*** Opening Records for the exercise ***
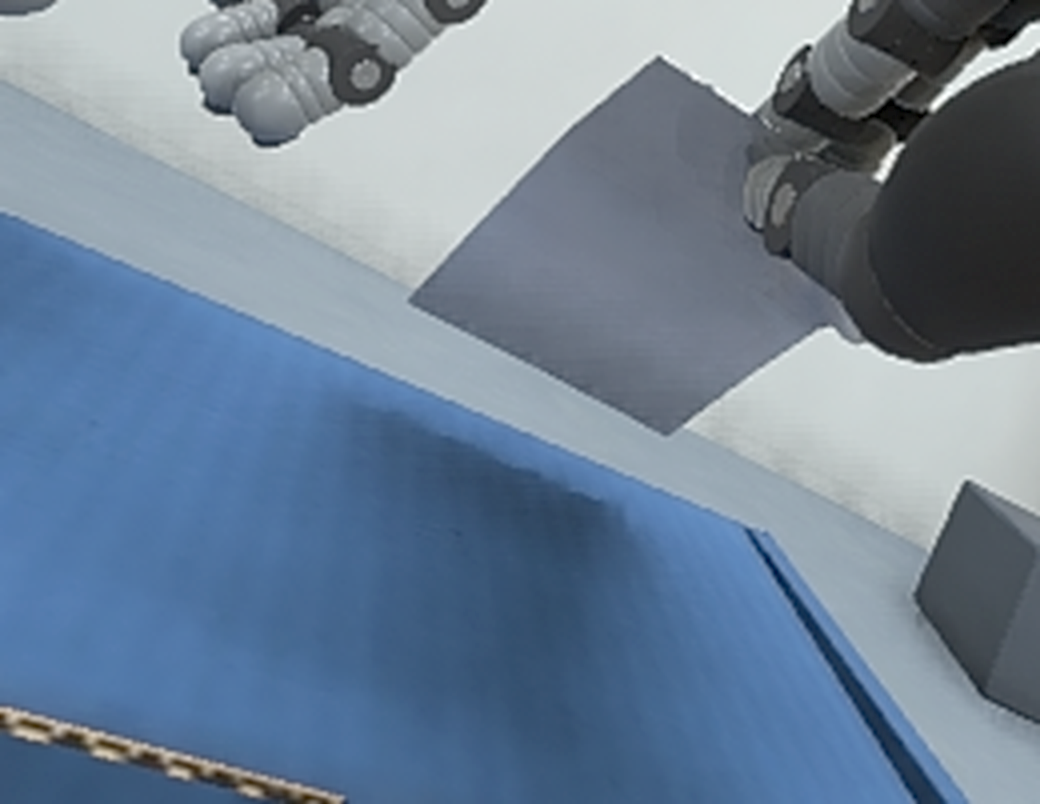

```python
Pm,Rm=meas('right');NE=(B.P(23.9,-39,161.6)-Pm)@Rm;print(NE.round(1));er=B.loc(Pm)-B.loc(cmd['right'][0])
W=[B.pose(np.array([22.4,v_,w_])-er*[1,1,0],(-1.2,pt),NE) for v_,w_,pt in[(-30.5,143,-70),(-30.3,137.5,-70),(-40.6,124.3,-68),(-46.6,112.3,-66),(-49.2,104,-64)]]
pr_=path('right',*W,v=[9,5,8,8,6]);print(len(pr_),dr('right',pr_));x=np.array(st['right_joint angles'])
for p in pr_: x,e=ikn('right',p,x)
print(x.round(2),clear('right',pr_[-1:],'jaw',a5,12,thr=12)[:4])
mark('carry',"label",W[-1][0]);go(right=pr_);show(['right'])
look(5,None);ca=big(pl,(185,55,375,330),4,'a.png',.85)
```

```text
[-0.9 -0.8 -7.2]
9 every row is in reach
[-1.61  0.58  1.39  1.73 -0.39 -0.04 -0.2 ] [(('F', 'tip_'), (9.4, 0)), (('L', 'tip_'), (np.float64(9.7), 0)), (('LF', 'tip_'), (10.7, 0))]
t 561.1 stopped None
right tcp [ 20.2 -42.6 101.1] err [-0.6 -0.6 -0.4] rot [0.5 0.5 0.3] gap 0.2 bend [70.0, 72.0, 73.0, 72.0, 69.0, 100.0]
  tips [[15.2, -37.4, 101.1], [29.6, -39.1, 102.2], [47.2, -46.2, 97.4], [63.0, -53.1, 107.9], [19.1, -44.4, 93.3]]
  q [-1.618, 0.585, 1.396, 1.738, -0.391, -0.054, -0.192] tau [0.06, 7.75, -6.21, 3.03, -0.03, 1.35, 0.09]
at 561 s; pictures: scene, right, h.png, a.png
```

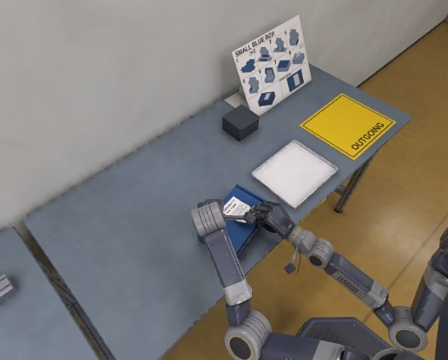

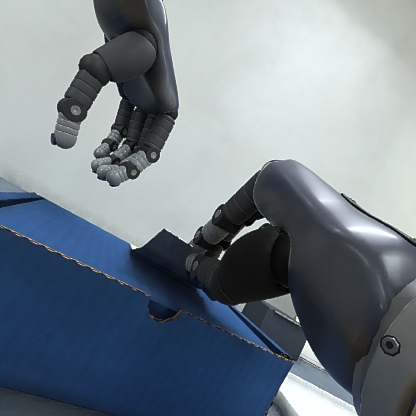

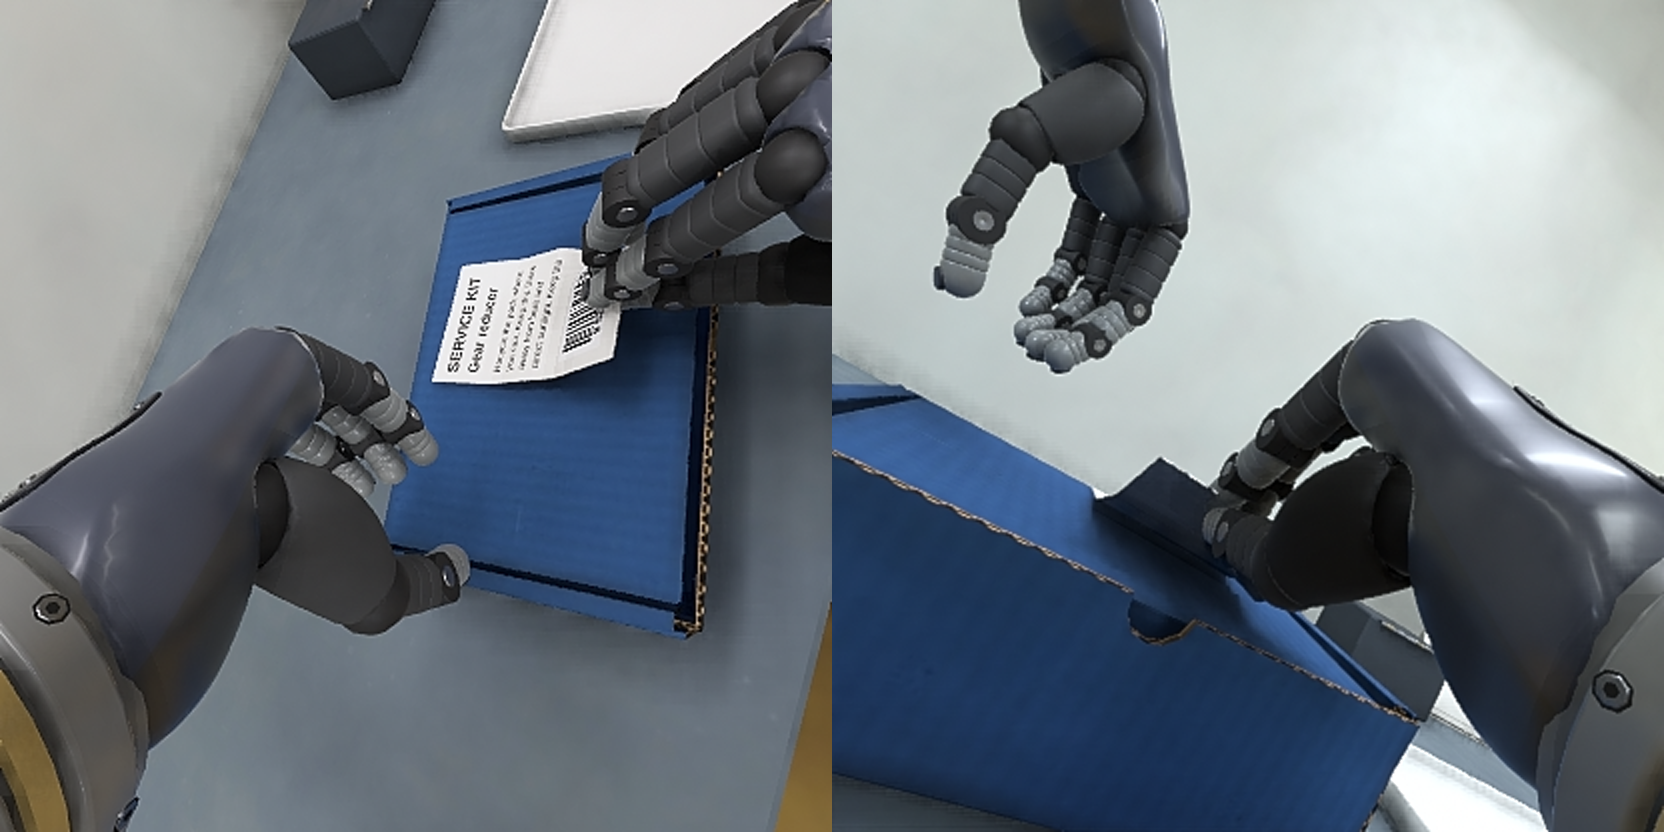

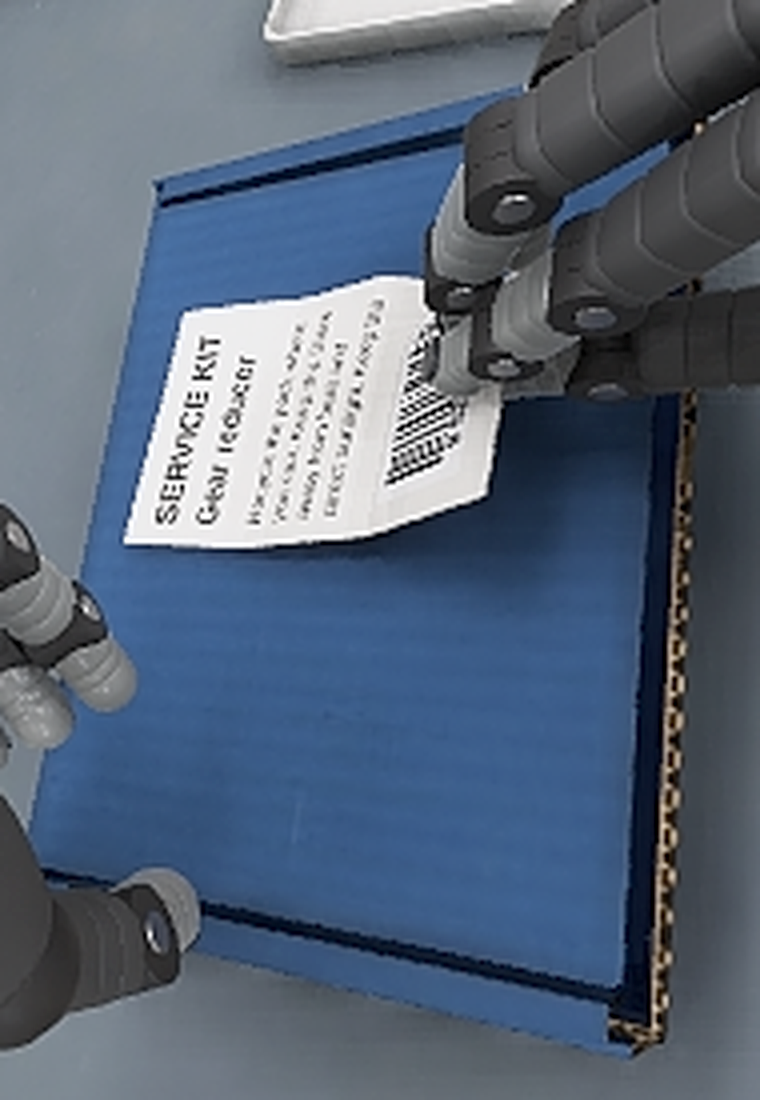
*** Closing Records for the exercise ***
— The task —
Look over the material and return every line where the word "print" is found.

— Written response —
Pm,Rm=meas('right');NE=(B.P(23.9,-39,161.6)-Pm)@Rm;print(NE.round(1));er=B.loc(Pm)-B.loc(cmd['right'][0])
pr_=path('right',*W,v=[9,5,8,8,6]);print(len(pr_),dr('right',pr_));x=np.array(st['right_joint angles'])
print(x.round(2),clear('right',pr_[-1:],'jaw',a5,12,thr=12)[:4])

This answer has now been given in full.